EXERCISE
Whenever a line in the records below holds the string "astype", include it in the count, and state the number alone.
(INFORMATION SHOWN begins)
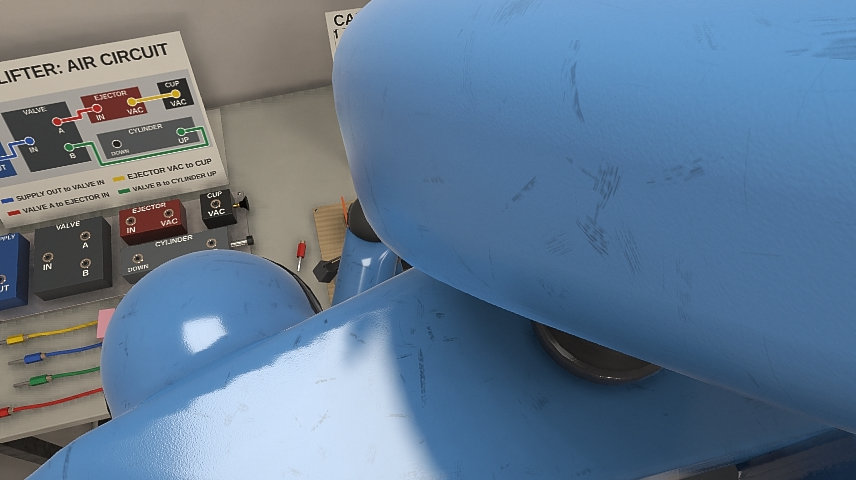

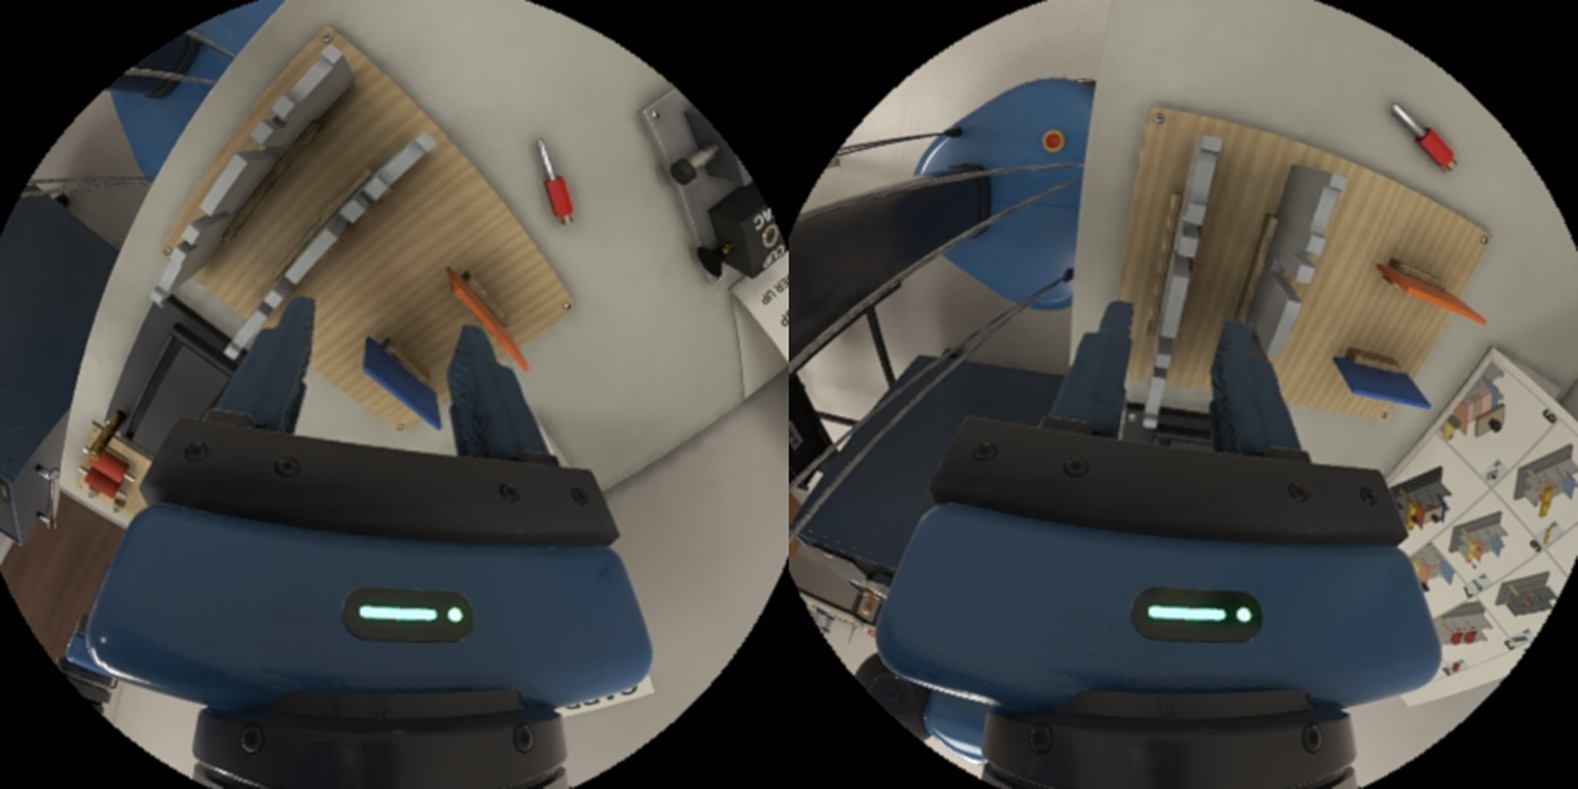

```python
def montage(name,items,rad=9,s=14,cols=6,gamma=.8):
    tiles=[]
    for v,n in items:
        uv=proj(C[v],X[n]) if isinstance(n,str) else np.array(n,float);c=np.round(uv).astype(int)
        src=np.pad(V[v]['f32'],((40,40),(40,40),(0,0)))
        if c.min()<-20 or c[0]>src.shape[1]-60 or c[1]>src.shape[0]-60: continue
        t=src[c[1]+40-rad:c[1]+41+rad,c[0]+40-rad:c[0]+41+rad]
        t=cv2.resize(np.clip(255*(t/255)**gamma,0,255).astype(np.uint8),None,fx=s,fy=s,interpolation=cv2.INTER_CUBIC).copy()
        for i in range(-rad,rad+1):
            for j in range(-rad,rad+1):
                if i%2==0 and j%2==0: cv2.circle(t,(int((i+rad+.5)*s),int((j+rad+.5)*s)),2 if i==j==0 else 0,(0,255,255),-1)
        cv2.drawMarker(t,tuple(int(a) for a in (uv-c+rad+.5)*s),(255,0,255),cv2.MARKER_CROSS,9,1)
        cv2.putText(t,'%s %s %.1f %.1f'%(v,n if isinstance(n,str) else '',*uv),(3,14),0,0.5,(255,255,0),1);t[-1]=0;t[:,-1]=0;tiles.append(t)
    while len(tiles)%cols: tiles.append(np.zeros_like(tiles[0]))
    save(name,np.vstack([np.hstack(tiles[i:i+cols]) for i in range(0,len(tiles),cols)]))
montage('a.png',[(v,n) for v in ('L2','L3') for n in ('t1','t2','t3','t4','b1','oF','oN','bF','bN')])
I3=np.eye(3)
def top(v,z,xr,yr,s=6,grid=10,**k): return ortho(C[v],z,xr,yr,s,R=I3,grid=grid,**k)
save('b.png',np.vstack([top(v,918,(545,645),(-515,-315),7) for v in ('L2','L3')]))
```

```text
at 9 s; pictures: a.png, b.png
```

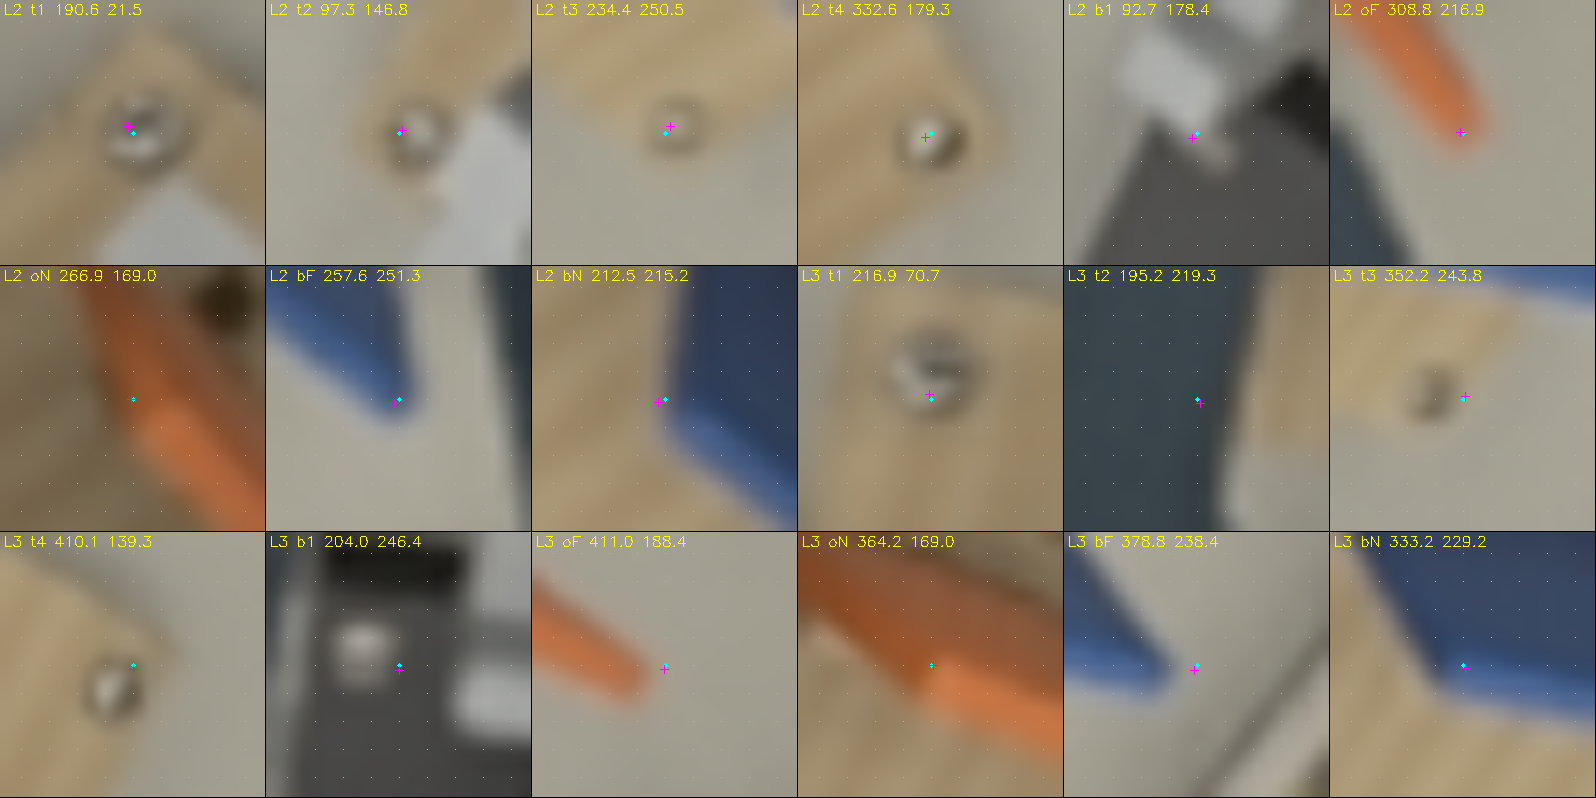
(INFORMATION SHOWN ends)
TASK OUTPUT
2